Marionettes we are not. We do reflect and make choices for which we can be held responsible. Even if what eventuates is in some sense determined, there is a chasm of difference between the fatalism of the marionette imagery – where “we” just wait to be jerked one way or another – the fact of our multiply complex participation in the world.

Lying in bed waiting for out there to pluck our strings does not accord with human reality (except in adolescent years).

What of another favoured image, that of the captain on a ship’s bridge, who naively thinks that s/he is controlling the ship by spinning the wheel; whereas the truth is that the wheel connects to nothing, and the ship is tossed upon the seas of universal necessity?

Again- a dualist mistake: ship and captain are one; the whole is well fitted for riding and navigating the waves, and using their power.

Reflective and unconscious action

There is another mistake, or fetish: to do with the alleged primacy of reflective decision making in our lives. Clearly it is important, however its psychological and physical mechanisms work: attachments, places of work and living, becoming parents, may depend on long, hard thought. But in many aspects of our lives the opposite is true: we strive to eliminate reflection – “thought” is the enemy of competence, in most sports, driving a car or riding a bike, and many routine tasks.

We aspire to train ourselves, or be trained, or just grow to learn, to take many decisions “instinctively” or unconsciously – as part of a deterministic universe?

When one is driving on a motorway in the winter’s dark and rain, one trusts that one’s, and others’, driving skills are meshed in response to the conditions and will deliver a safe outcome. But we should not usually say that the manoeuvres others and we make are evidence of a lack of free will, or that the mistakes we might make, for example a fractional lateness in braking or steering, are “not our fault”. We seek to be responsive to many such very immediate elements of life, and agree to be held responsible, even if the conditions in and upon which we act are not matters for which we have ultimate responsibility.

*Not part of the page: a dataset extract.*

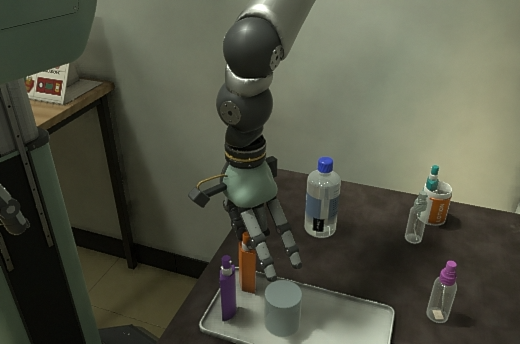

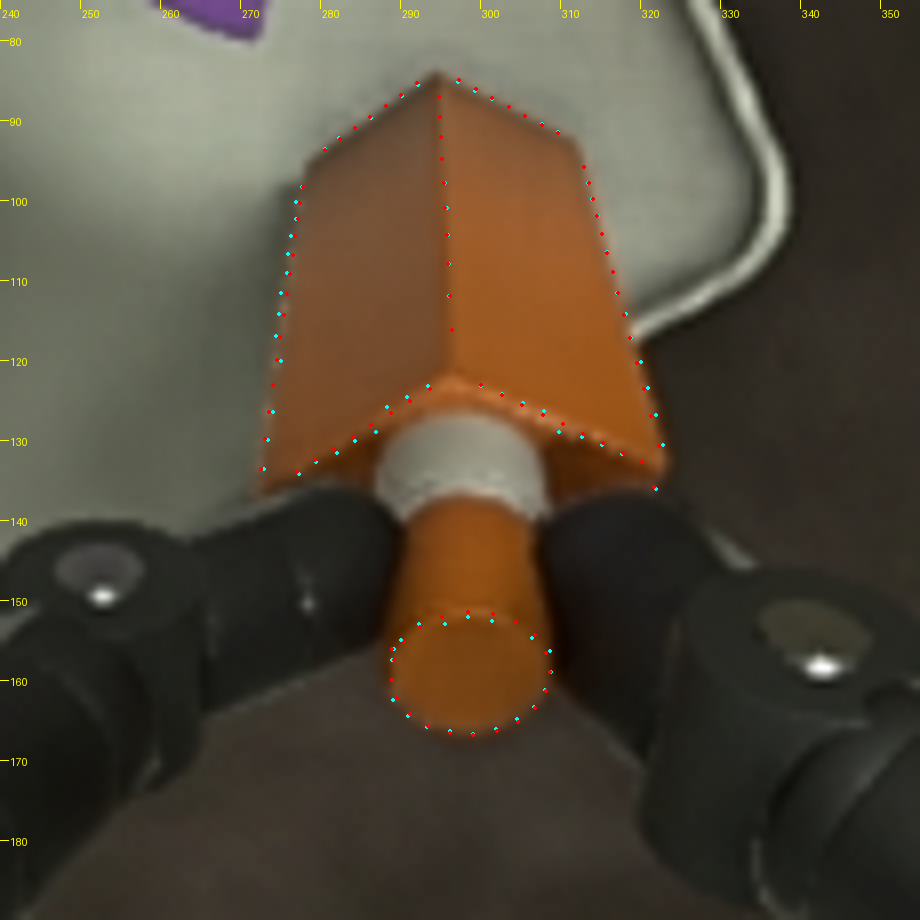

Finally – an interesting self-experiment. When you are next lying in bed after waking (and are not determined in your rising by an implacable alarm and timetable), introspect the following sequence:  “I should get up” (decision *1); “I get up” (decision *2). I suggest that *2 is not usually a reflective one – you just get up. But *1 has set the conditions – the resolution in favour of getting up that *2 unreflectively delivers.

That is a model for many of our actions (including  writing passages of essays!)